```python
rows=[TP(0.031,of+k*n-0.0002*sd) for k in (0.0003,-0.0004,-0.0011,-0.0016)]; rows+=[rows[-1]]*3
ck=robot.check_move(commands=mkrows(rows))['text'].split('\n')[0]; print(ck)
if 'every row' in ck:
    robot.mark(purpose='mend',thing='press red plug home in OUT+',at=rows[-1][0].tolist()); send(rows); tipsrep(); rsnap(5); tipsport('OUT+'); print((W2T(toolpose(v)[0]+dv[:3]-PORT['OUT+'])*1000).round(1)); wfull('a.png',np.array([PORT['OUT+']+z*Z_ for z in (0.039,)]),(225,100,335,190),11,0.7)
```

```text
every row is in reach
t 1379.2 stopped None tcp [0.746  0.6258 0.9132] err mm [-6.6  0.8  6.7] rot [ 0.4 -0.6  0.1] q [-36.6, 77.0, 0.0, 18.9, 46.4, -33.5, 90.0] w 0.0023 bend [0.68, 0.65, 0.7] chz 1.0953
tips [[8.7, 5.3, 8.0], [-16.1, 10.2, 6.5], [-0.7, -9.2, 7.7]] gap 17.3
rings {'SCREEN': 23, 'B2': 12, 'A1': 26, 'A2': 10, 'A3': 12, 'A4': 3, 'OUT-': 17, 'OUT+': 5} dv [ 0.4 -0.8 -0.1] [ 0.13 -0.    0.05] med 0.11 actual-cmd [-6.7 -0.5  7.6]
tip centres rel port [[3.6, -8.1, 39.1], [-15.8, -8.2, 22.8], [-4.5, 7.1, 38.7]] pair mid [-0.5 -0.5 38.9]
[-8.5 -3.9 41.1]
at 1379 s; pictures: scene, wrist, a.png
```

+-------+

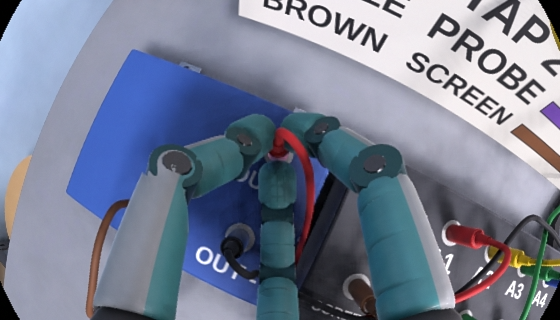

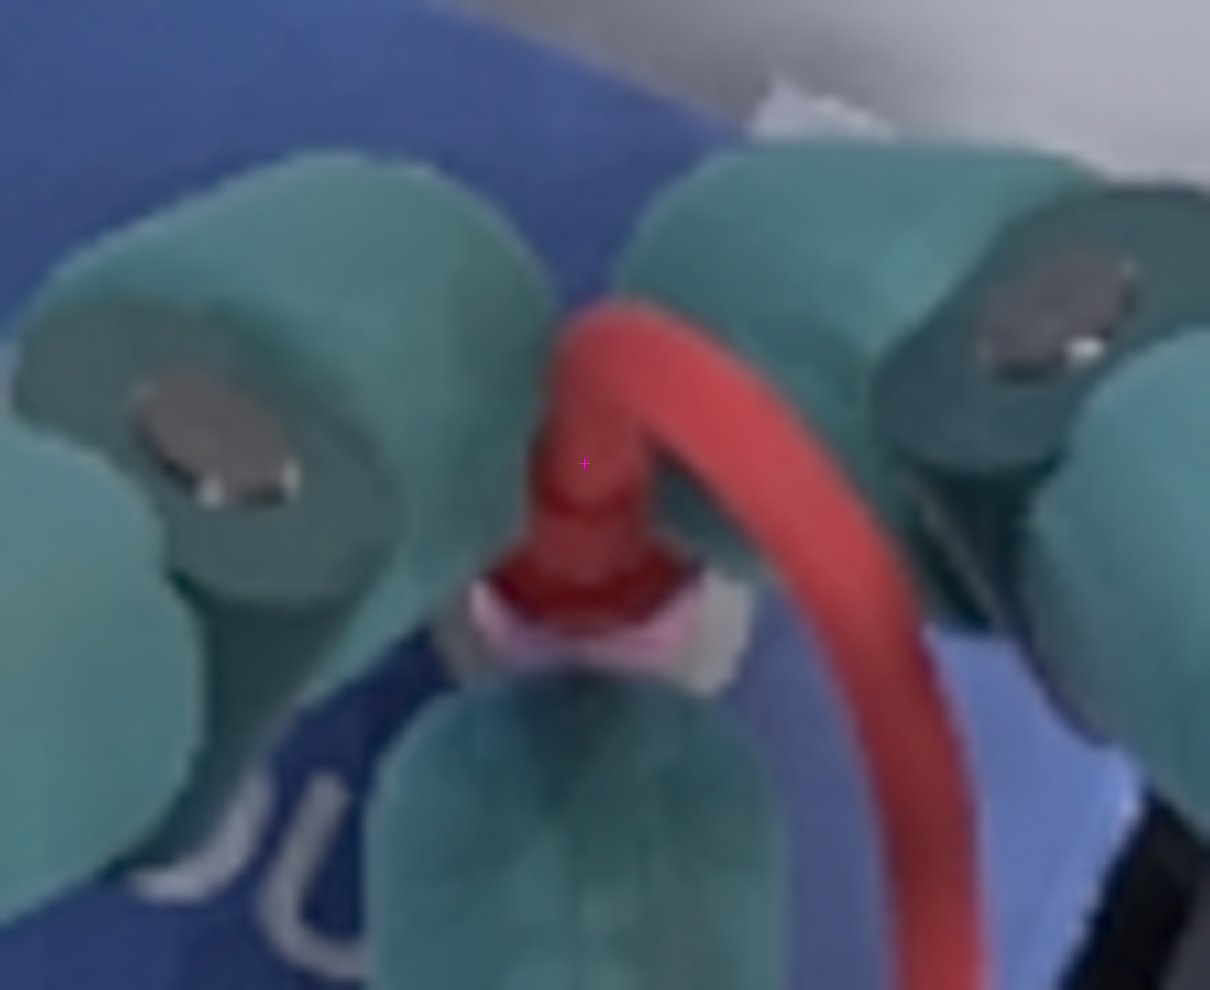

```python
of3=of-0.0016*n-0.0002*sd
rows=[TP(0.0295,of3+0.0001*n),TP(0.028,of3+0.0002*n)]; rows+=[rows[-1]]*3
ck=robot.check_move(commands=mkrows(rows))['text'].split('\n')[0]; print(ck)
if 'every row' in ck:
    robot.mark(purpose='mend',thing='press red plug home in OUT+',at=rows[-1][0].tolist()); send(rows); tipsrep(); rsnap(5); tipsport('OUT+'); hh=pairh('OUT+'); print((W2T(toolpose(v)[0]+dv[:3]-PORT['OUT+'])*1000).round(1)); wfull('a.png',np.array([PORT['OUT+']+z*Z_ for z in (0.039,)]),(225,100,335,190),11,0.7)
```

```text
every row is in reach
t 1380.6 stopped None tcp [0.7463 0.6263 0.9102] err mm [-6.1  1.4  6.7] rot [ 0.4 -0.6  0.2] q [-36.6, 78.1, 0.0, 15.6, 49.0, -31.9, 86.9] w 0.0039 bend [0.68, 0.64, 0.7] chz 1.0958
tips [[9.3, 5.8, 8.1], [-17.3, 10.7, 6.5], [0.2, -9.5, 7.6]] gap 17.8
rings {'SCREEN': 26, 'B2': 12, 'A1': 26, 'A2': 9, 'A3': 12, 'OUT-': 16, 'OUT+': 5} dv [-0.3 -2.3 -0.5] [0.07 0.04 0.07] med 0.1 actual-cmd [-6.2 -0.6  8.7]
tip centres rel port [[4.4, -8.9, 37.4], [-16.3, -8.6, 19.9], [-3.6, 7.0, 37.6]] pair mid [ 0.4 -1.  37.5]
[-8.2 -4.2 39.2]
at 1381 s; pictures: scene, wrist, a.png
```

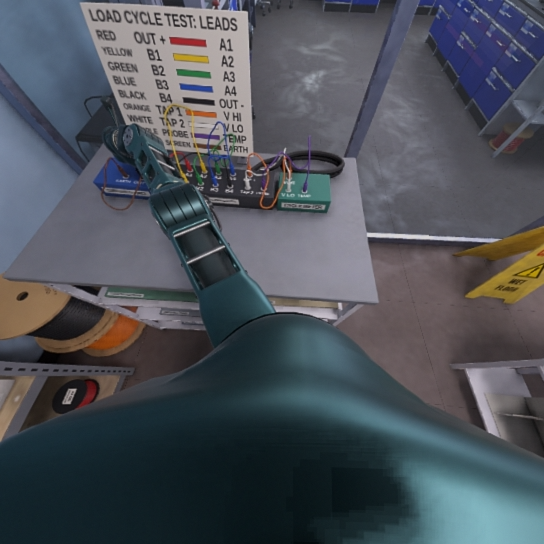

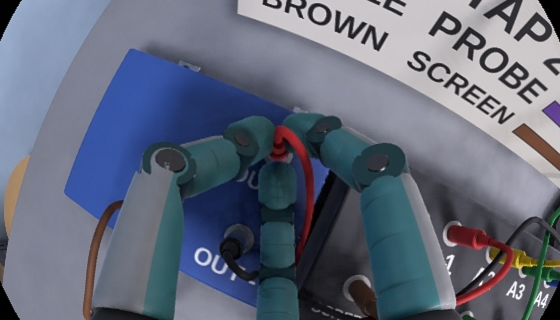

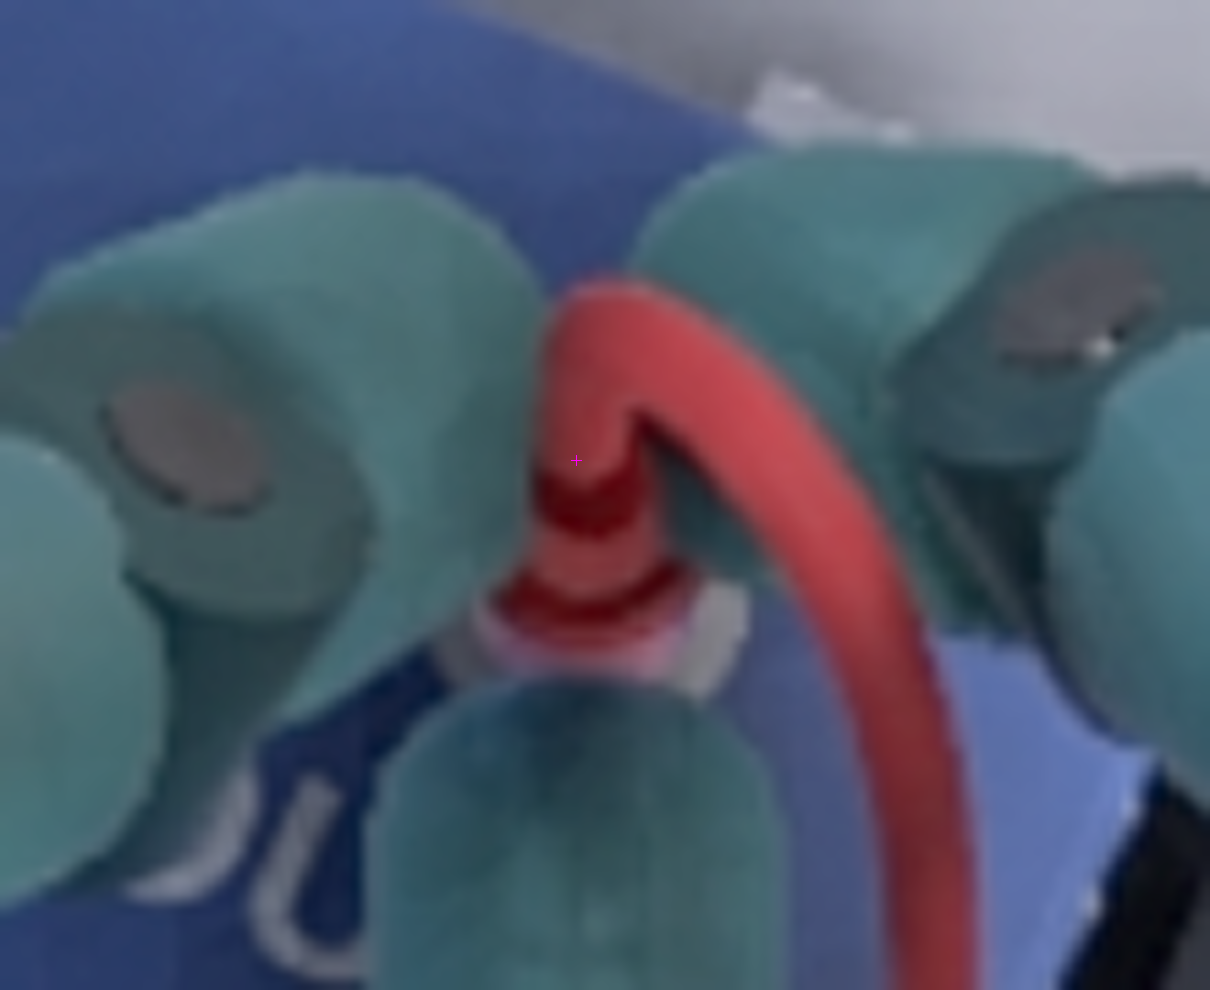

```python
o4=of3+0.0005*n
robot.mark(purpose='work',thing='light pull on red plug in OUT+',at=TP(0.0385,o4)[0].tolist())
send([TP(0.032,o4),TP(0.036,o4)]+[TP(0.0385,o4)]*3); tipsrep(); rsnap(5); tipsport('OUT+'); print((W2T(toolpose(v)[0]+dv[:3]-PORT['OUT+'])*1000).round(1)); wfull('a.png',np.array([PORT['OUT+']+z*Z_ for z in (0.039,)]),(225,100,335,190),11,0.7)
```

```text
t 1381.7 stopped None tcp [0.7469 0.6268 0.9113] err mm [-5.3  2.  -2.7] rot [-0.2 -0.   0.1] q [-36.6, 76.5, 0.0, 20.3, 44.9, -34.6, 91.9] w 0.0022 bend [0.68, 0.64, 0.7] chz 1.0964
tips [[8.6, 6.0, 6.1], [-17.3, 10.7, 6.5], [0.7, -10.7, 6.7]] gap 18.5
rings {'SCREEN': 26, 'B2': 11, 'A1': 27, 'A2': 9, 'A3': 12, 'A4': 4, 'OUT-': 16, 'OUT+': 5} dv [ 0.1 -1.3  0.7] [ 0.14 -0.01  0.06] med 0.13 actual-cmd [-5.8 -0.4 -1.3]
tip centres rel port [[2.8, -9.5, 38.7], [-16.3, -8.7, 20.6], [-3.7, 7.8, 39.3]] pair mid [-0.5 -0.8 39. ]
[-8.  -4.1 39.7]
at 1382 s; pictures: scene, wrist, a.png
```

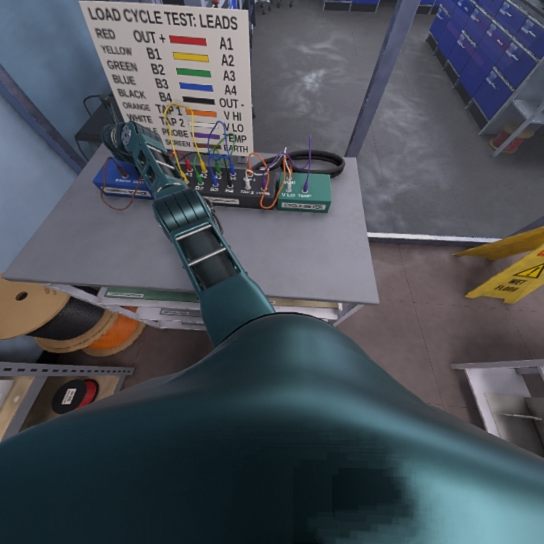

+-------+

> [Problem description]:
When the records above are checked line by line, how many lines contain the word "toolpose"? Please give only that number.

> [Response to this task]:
3